LANNING Circuit Judge.

By his bill the complainant Fiske, a citizen of the state of New York, declared he was the owner in his own right of the lands described in the bill, and that the defendants, corporate citizens of the state of Pennsylvania, were committing acts of a continuing trespass upon those lands. His prayer was for an injunction. No other relief was sought. After issue had been joined, and while the parties were producing their proofs, the fact was disclosed that between the date of filing the bill and the time of commencing the taking of proofs Fiske, by conveying the lands to the Iroquois Coal Company, a corporate citizen of the state of Pennsylvania parted with all interest in the subject-matter of the litigation.
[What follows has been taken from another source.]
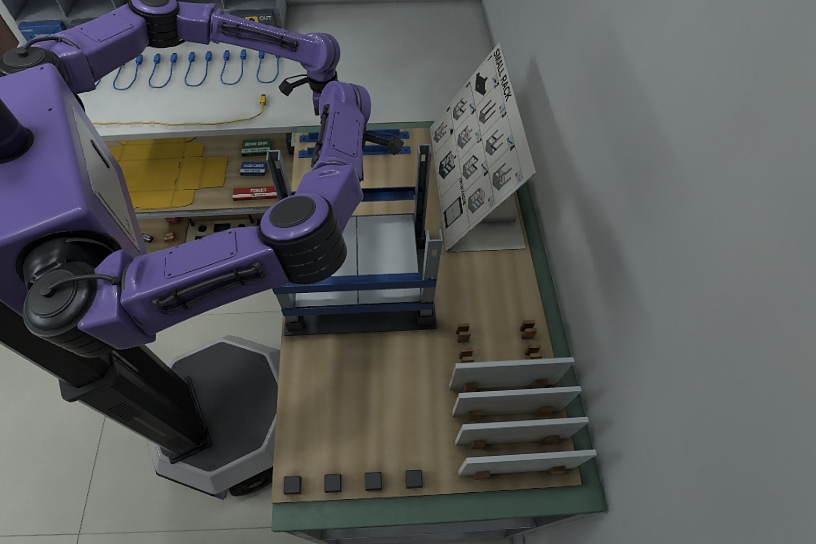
Notwithstanding this fact, the taking of proofs continued, and on final hearing, with no change in the pleadings, a decree was entered awarding to the complainant Fiske, an injunction against the defendants, with costs of suit.

Generally when a complainant, suing in his own right and alone, parts pendente lite with his interest in the subject-matter of the litigation, he cannot further prosecute the suit. It then becomes so defective that, for further prosecution, his grantee or assignee must by appropriate procedure come into the suit, to the end that the complainant on the record shall be one who has a real interest. The usual procedure in such a case is by an original bill in the nature of a supplemental bill. 3 Dan. Ch. Pl. & Pr. (1st Am. Ed.) 1663, 1664; Story's Eq. Pl. Sec. 349; Beach's Modern Eq. Pr. Sec 481; 1 Foster's Federal Practice, Sec. 186. Equity rule 57 recognizes this practice by providing that, whenever a suit in equity becomes defective from any event happening after the filing of the bill, leave may be granted to file a supplemental bill, or a bill in the nature of a supplemental bill. And see Tappan v. Smith, Fed. Cas. No. 13,748; Campbell v. City of New York (C.C.) 35 F. 14; Brown v. Fletcher (C.C.) 140 F. 639; Barribeau v. Brant, 17 How. 43, 15 L.Ed. 34. An assignment by a sole defendant of his interest in a litigation may not defeat a suit. His assignee, taking pendente lite, may be bound by the results of the litigation, if he neglect to come in by an appropriate application. Ex parte Railroad Co., 95 U.S. 221, 24 L.Ed. 355. But in Fulton v. Greacen, 44 N.J.Eq. 443, 15 A. 827, Vice Chancellor Van Fleet said:

'The principle is elementary that a complainant, suing in his own right and alone, cannot, after he has parted with his whole interest in the subject-matter of the litigation, further prosecute the action.'

The record of the present case shows that in an early stage of the taking of proofs for final hearing, while one of the complainant's witnesses was under cross-examination, and while Mr. Roberts, of counsel for defendants, was seeking to elicit from him proof as to the ownership of the lands described in the bill, one of the counsel for the complainant said:

'Mr. Roberts, if you desire, we will admit that Mr. Irving L. Fiske took that property as trustee for these people (Mr. Cartwright and others), and afterwards these people organized the Iroquois Coal Company, and Fiske conveyed this property to the Iroquois Coal Company, and Fisk conveyed

Nearly 200 printed pages of testimony were taken on behalf of the complainant, Fiske, after this disclosure, on the theory, evidently, that, since the title was vested in him when the bill was filed, he could continue to prosecute the case in his own name for the benefit of the Iroquois Coal Company, though it was not a party to the record, though the complainant sustained no relation, fiduciary or otherwise, to it, and though in their answer the defendants had not only denied the ownership of Fiske, but asserted their legal right to do the acts complained of in the bill.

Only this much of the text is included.